Let $A$ and $B$ be arbitrary sets with arbitrary elements $a\in A$ and $b\in B$ and power sets $\mathcal{P}(A)$ and $\mathcal{P}(B)$. Further, let $f:A\to\mathcal{P}(B)$ be a function. I want to define a real-valued function $g:f(a)\to\mathbb{R}$ that assigns one real number to each element $b\in f(a)$.
My question is as follows: how do I denote the realisation of the function $g:f(a)\to\mathbb{R}$?
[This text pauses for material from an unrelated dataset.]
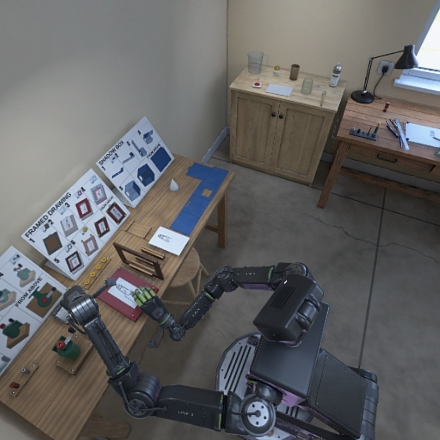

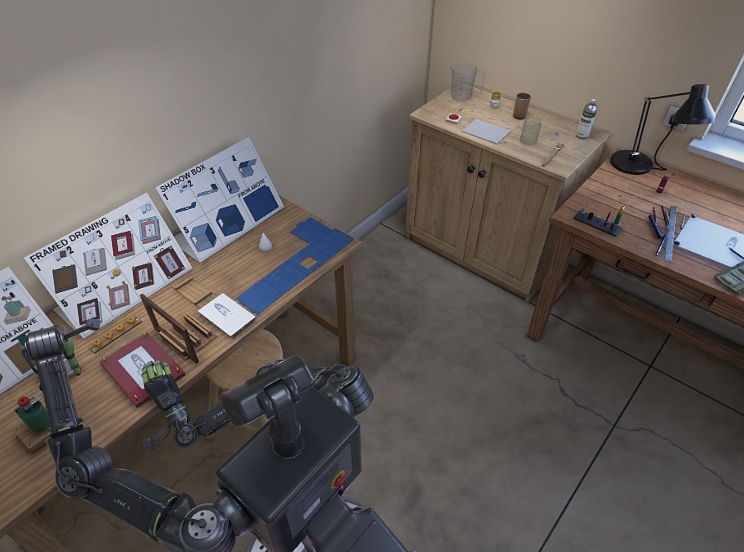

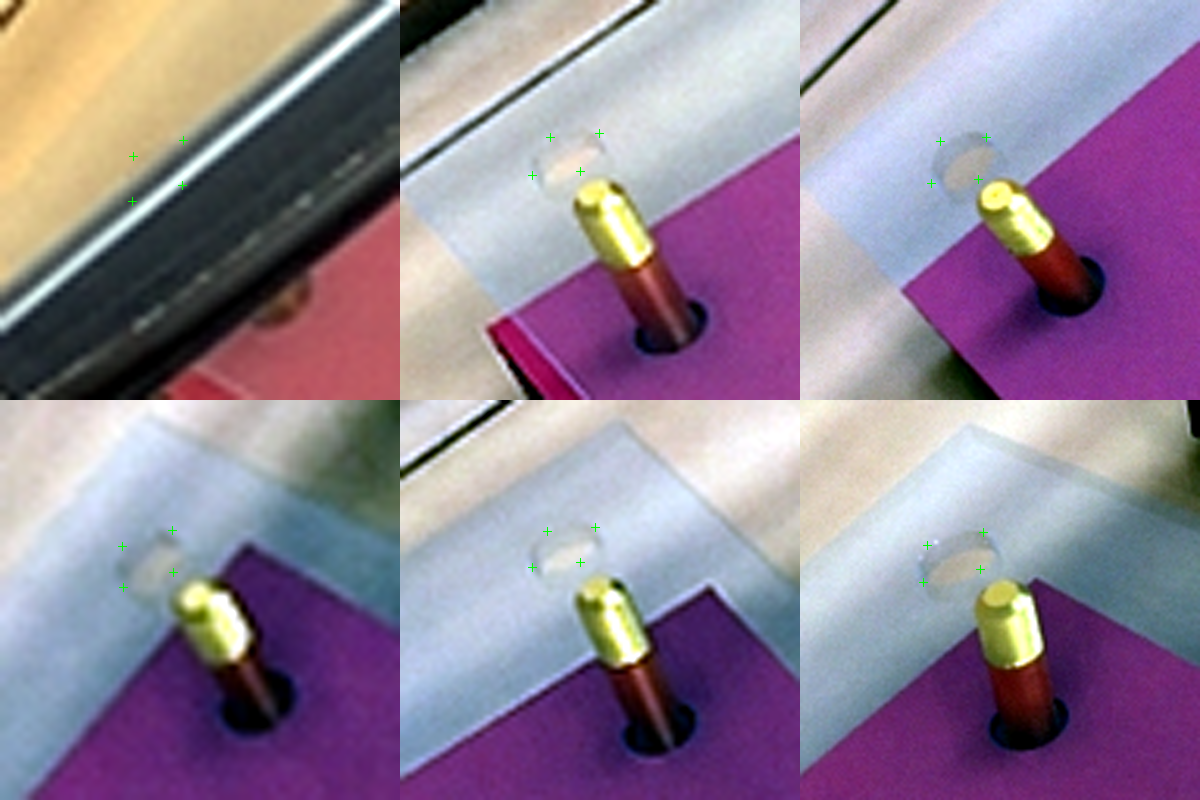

I have considered three (unsatisfactory) possibilities:
- Writing this function as $g(f(a))=x$ for some $x\in\mathbb{R}$ is unsatisfactory, since $g(f(a))\subseteq\mathbb{R}$ and therefore $g(f(a))\notin\mathbb{R}$;
- Writing this function as $g(a)=x$ for some $x\in\mathbb{R}$ is unsatisfactory, since $g(a)=g(f(a))\subseteq\mathbb{R}$ and therefore $g(a)\notin\mathbb{R}$;
- Writing this function as $g(f(a),a)=x$ for some $x\in\mathbb{R}$ is unsatisfactory, since $g(f(a),a’)$ is undefined if $a\neq a’$.
Any help will be much appriacted.
Thank you all in advanced.
You need a family of functions indexed by the elements of $A$. For each $a \in A$ you have a function $g_a$ whose domain is the subset $f(a)$ of $B$ and codomain is the real numbers.
I would suggest writing this out in words, as above, rather than trying to find a compact formal description your reader would have trouble parsing.